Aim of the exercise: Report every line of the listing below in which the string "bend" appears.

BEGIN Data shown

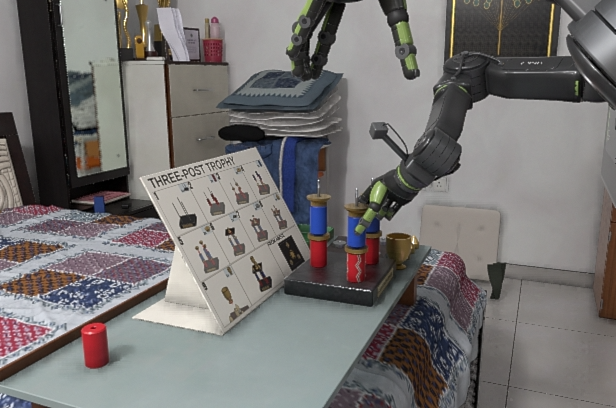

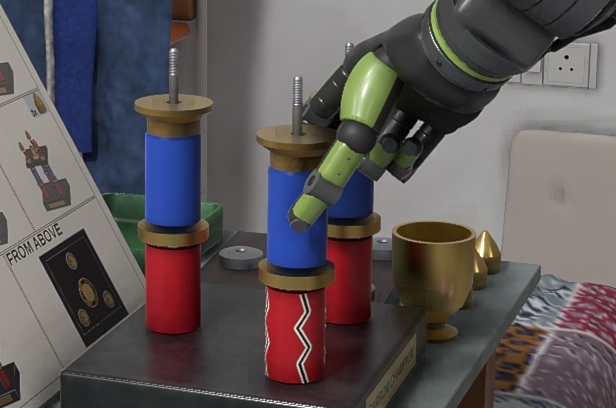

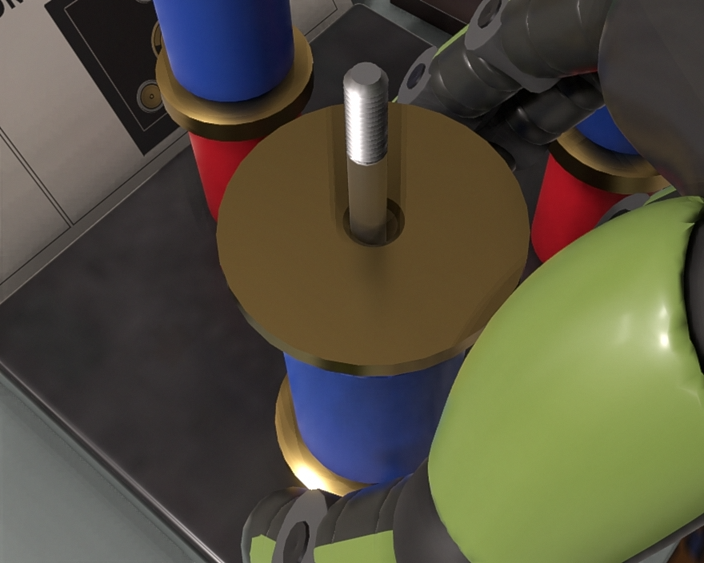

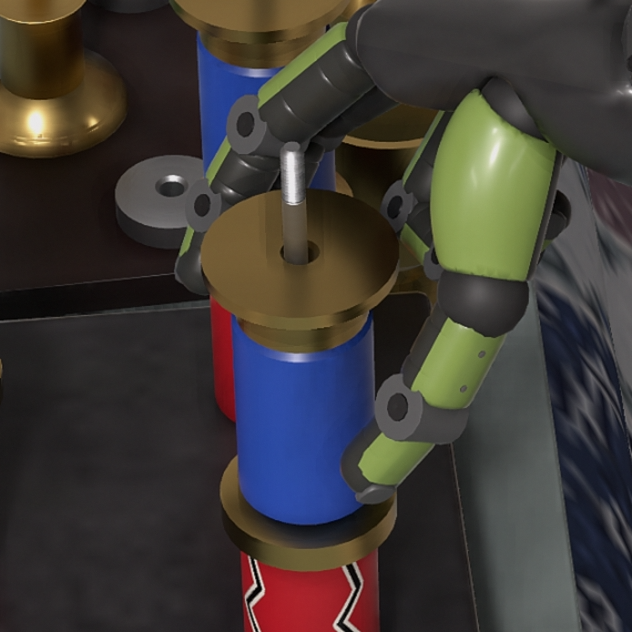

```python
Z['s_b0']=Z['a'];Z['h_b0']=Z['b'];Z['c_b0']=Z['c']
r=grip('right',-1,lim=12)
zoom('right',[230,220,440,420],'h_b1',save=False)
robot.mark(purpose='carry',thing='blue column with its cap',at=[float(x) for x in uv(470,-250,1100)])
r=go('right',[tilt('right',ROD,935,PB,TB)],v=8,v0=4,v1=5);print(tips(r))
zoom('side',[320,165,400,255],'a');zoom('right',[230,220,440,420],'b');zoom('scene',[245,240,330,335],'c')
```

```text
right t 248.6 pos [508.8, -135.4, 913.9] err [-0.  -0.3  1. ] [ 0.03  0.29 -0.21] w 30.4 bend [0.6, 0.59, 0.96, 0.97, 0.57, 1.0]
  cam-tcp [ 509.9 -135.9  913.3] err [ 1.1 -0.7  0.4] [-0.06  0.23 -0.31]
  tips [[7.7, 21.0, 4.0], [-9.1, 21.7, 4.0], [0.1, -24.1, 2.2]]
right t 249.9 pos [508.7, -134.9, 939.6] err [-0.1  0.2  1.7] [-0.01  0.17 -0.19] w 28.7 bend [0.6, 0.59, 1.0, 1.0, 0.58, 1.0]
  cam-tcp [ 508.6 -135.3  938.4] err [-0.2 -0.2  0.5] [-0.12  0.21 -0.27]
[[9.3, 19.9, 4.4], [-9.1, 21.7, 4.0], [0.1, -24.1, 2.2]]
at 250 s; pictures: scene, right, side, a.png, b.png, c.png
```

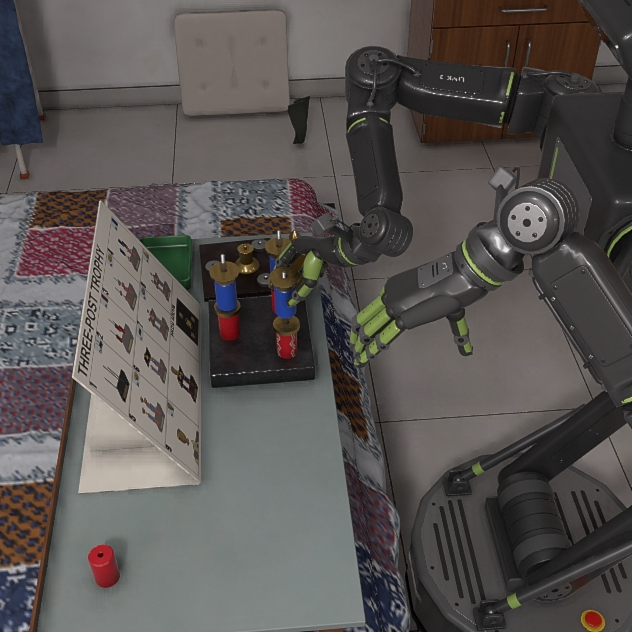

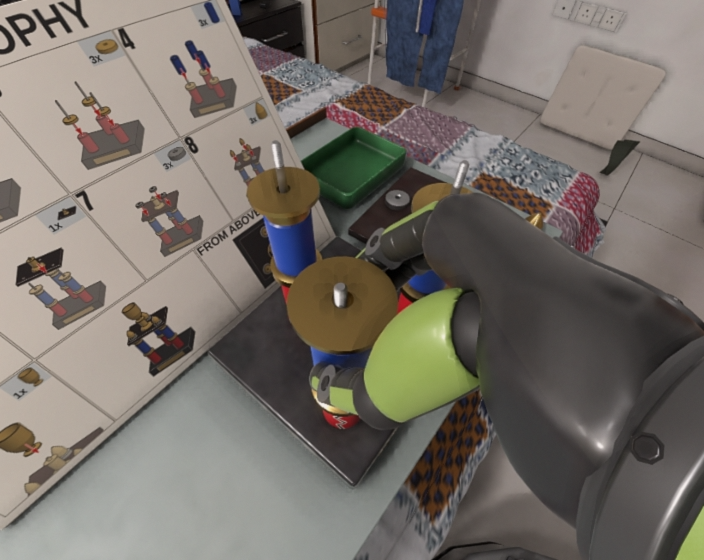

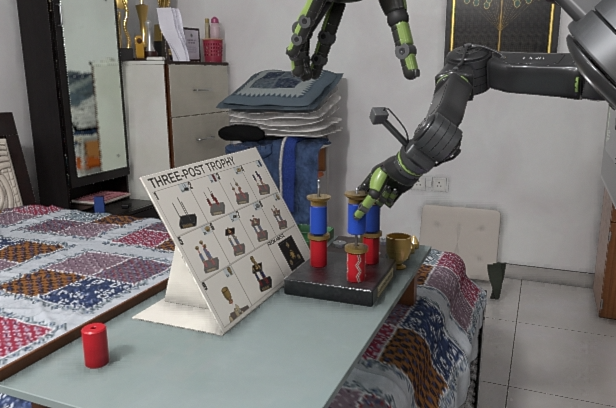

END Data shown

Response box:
right t 248.6 pos [508.8, -135.4, 913.9] err [-0.  -0.3  1. ] [ 0.03  0.29 -0.21] w 30.4 bend [0.6, 0.59, 0.96, 0.97, 0.57, 1.0]
right t 249.9 pos [508.7, -134.9, 939.6] err [-0.1  0.2  1.7] [-0.01  0.17 -0.19] w 28.7 bend [0.6, 0.59, 1.0, 1.0, 0.58, 1.0]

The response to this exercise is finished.